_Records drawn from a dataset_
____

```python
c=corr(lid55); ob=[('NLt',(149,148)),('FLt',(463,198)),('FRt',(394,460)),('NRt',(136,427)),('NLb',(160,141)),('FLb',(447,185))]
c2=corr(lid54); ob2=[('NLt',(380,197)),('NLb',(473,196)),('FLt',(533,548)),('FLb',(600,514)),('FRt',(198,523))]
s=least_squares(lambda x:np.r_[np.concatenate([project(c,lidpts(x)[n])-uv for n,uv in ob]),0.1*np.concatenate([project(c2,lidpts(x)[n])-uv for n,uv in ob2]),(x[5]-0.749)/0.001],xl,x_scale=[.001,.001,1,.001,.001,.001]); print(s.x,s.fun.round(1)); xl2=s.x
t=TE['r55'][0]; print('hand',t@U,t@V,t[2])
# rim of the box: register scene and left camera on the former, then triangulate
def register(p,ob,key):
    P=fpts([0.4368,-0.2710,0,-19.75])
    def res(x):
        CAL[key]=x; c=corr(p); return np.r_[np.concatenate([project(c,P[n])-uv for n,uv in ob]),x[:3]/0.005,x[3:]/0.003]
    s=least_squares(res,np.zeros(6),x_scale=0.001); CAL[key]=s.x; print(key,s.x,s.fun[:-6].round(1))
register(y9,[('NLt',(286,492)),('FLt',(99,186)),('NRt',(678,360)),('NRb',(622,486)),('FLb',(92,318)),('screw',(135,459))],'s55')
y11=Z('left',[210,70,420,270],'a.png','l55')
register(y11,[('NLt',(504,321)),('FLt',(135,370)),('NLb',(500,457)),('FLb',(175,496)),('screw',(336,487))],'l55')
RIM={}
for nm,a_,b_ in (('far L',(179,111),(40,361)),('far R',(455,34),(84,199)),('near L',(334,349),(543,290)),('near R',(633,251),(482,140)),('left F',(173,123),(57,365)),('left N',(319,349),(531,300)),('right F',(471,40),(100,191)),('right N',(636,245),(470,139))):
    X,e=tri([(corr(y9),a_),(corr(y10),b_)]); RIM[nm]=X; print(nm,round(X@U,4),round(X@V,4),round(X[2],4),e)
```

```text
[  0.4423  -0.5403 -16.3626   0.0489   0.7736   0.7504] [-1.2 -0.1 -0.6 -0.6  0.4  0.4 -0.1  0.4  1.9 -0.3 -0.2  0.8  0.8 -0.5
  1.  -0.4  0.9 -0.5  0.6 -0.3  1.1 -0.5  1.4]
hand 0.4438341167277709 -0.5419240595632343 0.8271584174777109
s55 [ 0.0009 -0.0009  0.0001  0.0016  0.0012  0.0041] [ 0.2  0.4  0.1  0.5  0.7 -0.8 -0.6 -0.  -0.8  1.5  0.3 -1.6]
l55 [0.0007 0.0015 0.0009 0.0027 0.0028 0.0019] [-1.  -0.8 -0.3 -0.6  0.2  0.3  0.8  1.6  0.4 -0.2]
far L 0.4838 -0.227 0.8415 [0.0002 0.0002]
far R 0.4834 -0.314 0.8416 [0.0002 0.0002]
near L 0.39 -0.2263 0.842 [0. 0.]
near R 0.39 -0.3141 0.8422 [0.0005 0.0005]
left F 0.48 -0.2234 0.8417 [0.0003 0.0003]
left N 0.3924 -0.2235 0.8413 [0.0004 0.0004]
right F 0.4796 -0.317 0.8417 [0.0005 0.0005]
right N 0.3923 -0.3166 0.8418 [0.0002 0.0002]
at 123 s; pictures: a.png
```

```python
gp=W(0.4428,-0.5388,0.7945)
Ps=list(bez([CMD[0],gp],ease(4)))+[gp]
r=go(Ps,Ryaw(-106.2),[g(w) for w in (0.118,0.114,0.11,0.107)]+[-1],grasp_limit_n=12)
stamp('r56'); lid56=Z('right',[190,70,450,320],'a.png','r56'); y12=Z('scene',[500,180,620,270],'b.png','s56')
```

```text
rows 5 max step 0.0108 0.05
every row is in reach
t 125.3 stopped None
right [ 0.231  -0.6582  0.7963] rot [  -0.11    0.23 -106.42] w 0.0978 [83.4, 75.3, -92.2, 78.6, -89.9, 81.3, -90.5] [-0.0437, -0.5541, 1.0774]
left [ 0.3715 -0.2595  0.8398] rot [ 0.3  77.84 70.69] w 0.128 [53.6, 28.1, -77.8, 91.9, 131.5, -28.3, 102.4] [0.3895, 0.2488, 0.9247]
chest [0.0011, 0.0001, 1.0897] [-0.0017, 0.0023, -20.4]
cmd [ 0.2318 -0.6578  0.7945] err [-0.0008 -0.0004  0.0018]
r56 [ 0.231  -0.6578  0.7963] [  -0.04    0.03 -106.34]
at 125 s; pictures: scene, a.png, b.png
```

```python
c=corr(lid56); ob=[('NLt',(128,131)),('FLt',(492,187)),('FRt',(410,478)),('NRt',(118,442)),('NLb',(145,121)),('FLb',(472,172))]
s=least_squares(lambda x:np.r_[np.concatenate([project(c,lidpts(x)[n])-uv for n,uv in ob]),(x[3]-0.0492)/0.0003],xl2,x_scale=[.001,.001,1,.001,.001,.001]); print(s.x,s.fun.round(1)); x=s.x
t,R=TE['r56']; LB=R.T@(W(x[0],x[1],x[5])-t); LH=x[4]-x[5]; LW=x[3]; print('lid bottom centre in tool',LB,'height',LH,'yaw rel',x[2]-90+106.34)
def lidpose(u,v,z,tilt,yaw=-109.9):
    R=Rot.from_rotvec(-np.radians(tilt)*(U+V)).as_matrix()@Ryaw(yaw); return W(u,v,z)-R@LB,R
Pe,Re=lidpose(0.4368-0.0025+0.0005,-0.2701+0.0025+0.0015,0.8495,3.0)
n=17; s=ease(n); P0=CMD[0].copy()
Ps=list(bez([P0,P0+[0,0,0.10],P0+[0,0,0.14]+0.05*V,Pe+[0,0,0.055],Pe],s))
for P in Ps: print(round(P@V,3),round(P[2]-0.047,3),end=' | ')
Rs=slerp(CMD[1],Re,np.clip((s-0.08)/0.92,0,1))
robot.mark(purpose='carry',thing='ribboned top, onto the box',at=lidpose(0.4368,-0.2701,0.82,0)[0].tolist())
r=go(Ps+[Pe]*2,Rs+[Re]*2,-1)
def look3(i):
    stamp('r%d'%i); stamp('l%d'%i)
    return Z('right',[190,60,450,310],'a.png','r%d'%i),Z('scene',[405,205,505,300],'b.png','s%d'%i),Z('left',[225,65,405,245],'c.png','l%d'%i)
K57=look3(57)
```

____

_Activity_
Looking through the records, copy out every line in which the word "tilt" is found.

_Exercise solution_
def lidpose(u,v,z,tilt,yaw=-109.9):
    R=Rot.from_rotvec(-np.radians(tilt)*(U+V)).as_matrix()@Ryaw(yaw); return W(u,v,z)-R@LB,R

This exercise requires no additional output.